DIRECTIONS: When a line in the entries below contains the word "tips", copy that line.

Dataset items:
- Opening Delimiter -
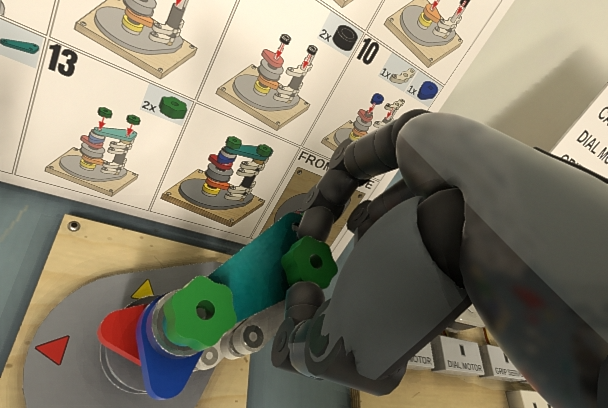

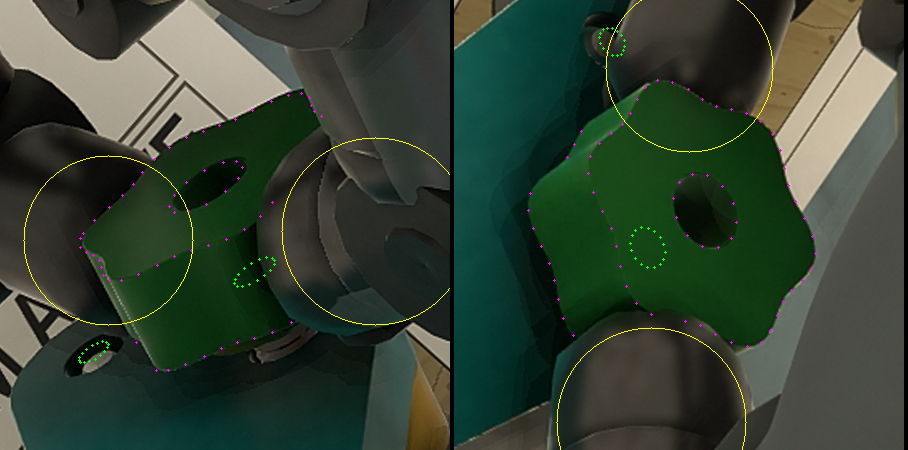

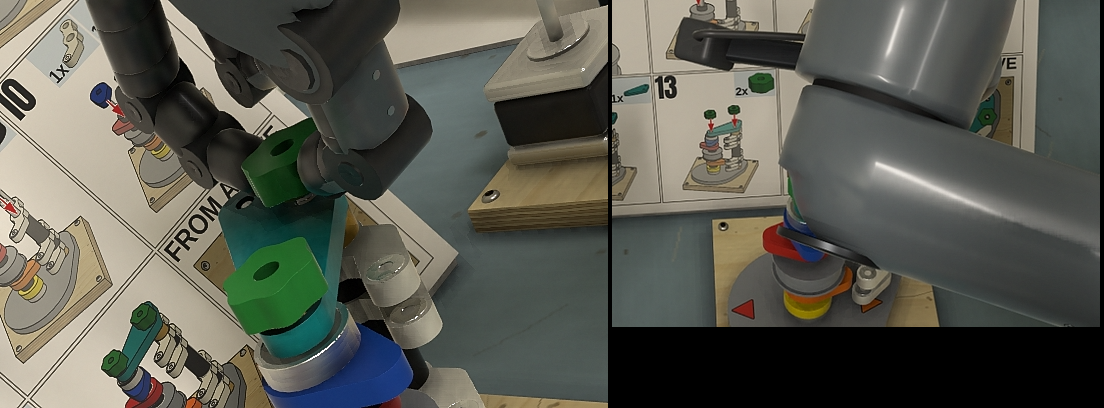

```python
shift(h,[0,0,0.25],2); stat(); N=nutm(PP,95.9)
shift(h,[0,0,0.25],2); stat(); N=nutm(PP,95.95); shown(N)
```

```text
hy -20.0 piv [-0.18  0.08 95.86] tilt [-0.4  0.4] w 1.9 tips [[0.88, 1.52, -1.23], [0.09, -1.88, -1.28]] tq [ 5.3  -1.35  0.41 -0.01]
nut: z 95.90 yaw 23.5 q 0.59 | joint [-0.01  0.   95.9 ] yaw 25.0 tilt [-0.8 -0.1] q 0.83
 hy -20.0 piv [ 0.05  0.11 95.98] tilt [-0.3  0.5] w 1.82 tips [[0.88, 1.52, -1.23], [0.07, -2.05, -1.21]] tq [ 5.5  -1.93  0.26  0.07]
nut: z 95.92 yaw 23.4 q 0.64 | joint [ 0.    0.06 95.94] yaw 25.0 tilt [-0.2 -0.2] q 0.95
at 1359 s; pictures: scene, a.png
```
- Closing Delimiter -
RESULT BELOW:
hy -20.0 piv [-0.18  0.08 95.86] tilt [-0.4  0.4] w 1.9 tips [[0.88, 1.52, -1.23], [0.09, -1.88, -1.28]] tq [ 5.3  -1.35  0.41 -0.01]
 hy -20.0 piv [ 0.05  0.11 95.98] tilt [-0.3  0.5] w 1.82 tips [[0.88, 1.52, -1.23], [0.07, -2.05, -1.21]] tq [ 5.5  -1.93  0.26  0.07]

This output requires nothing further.